The Jonah Center for Earth and Art is a nonprofit organization with a mission aimed at fostering a more sustainable relationship between humans, animals, and nature through collaboration, educated action, and art. This litter cleanup is one of the many initiatives they organize to contribute to their objectives.
John Hall, who founded the organization in 2004, highlighted the history and mission of the Jonah Center. According to Hall, their focus remains on reducing the harmful and adverse impacts of humans on the ecosystem at both the local and state levels while also acknowledging their operational capacity.
“The Jonah Center was founded out of concern that the ‘environmental’ community was failing to address the ‘ecological crisis’ facing the world,” Hall wrote in an email to The Argus.

Since its founding, the Jonah Center has engaged people in a wide range of initiatives to preserve the natural environment, which range from campaigns to reduce energy use to efforts to remove invasive aquatic plants from local waterways. The Jonah Center also promotes local artists, landscapers, and photographers involved with local wildlife by hosting performances and shows that uplift people artistically and emotionally.
“I recognized the need to apply a wider variety of cultural resources and strategies than purely technological and scientific ones, as important as those are,” Hall wrote. “We need to engage the human heart and emotions and foster a deeper connection to the natural world and what is happening to it.”
The Jonah Center works in partnership with many organizations in the Middletown community, including the Department of Energy and Environmental Protection Fisheries Division, the Middletown Clean Task Force, the Middletown Sustainability Commission, and the Urban Forestry Commission. Their partnership efforts also extend to the University, primarily through the Bailey College of the Environment. Visiting Professor of Environmental Studies Kathleen Miller incorporated the Jonah Center’s Midden Project as part of an invasive species challenge for her 2024 Winter Session course, “Strategies in Conservation and Environmental Action” (ENVS 244).
Needing governmental action and involvement to aid with their mission, the Jonah Center focuses on outreach to help mitigate environmental degradation. In 2020, the Jonah Center stopped the expansion of the Middletown Power Plant on River Road by paddling to remove invasive water chestnut plants (Trapa natans), which saved the “Floating Meadows,” a 1,000-acre freshwater tidal marshland between Middletown and Cromwell where the Coginchaug River flows into the Mattabesset River.
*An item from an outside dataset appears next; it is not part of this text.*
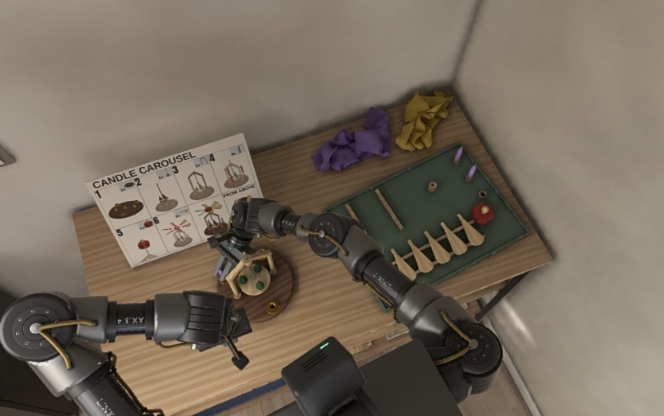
Floating Meadows is home to birds, reptiles, amphibians, and fish, and acts like a giant filter system: Microbes on the roots of the aquatic plants clean the polluted water that flows down the Coginchaug and Mattabesset Rivers before emptying into the Connecticut River.
“The progress advocating and getting $3 million in state support for the 110-mile Central Connecticut Loop Trail is probably our most impactful project, but it is still in the planning and design phase,” Hall said.
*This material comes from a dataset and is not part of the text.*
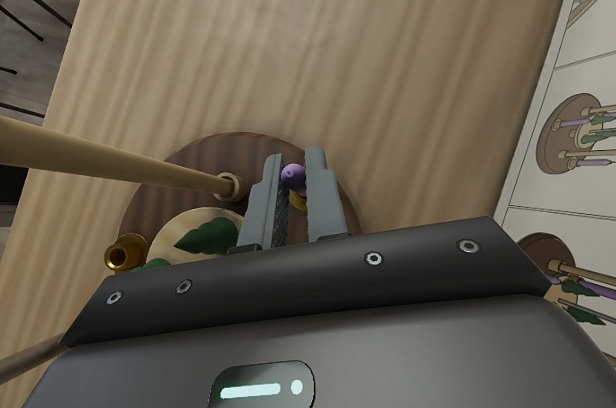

Kristen Colombo, director of the Jonah Center, outlined the organization’s future plans, indicating that their long-term plan is to grow community relationships and environmental guardianship through their ongoing advocacy and actions. They also want to increase their working capacity. They will continue to use art and support artists who focus on nature, creating unique emotional connections with the environment. Colombo also noted that the Midden Project will be their primary focus for the next few years.
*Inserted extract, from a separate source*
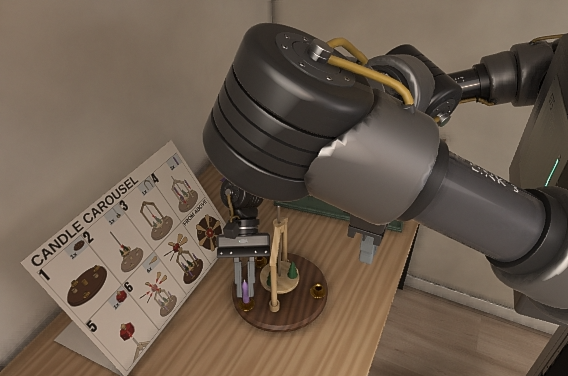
“We see this [and the Middletown boat launch] as a foundation that will anchor future Jonah Center community events and educational opportunities for years to come,” Colombo said. “Now is a critical time for organizations like ours to bring voice and action to care for our environment, humanity, and all living things. We are excited to continue the positive impact of the past twenty years in the Middletown area as the organization evolves.”